Os três amigos saem da prisão.

Os guardas que ficam de sentinela na entrada lhes dirigem olhares ainda um pouco severos, como se persistisse neles um sentimento de inconformismo com o fato dos jovens terem sido recebidos pelo Xerife.

Enquanto caminham pela rua que conduz à Prisão, em direção à esquina com a Harbour, Addae e Cadi notam que Struggle tem uma expressão bem triste. O Jovem começa novamente a soluçar baixinho, cabisbaixo.

Addae e Cadi tentam novamente animá-lo.

—Não fique assim, Struggle. Amanhã darei um jeito de vir na Prisão com você, para receber a Aruda de volta à liberdade. Diz Addae.

—_Eu também virei. Completa Cadi. —Ânimo, Struggle. O pior já passou.

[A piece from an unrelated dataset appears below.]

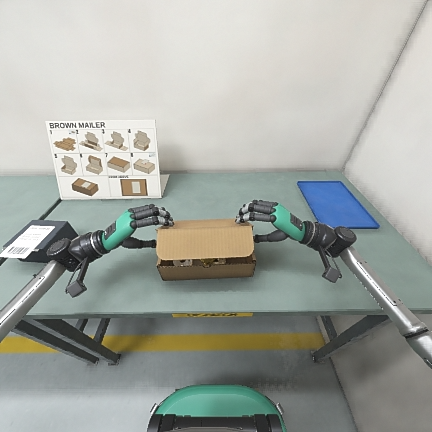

—Não sei se o pior já passou... Diz Struggle, enxugando com o braço direito algumas lágrimas que caem através do rosto. —E se a Aruda não quiser mudar de vida? Sabem, o Luke, lá do Porto, estava precisando de uma pessoa para conduzir visitantes e turistas em passeios pela cidade... pensei em indicar a Aruda... mas e se ela não quiser? Eu quero muito ajudá-la, mas e se ela não quiser ser ajudada?

—Vamos pensar de modo positivo, Struggle. Rebate Addae. __Você teve uma boa ideia a respeito da Aruda trabalhar como guia. Ela com certeza conhece a cidade. Quem sabe ela aceita a sugestão? Fale com ela, com calma. Pode dar certo...

—E olha só Struggle. Diz Cadi. —Eu estava pensando se a gente não poderia dar um passeio pela cidade amanhã. Como aquele que eu, o Addae e a Genevieve demos anteontem. Mas dessa vez você iria também, como o Tatius e também a Aruda. Vamos levar a Aruda e aí a gente aproveita e tenta convencê-la a tomar outro rumo na vida... você está escalado para trabalhar amanhã no Porto?

—Bem... Responde Struggle. __Na verdade eu hoje cedo me desliguei do trabalho do Porto. Preciso intensificar os preparativos para a viagem a Rook. Então eu posso sair com vocês, amanhã. Tem certeza que se a Aruda for com a gente não vai ter problema?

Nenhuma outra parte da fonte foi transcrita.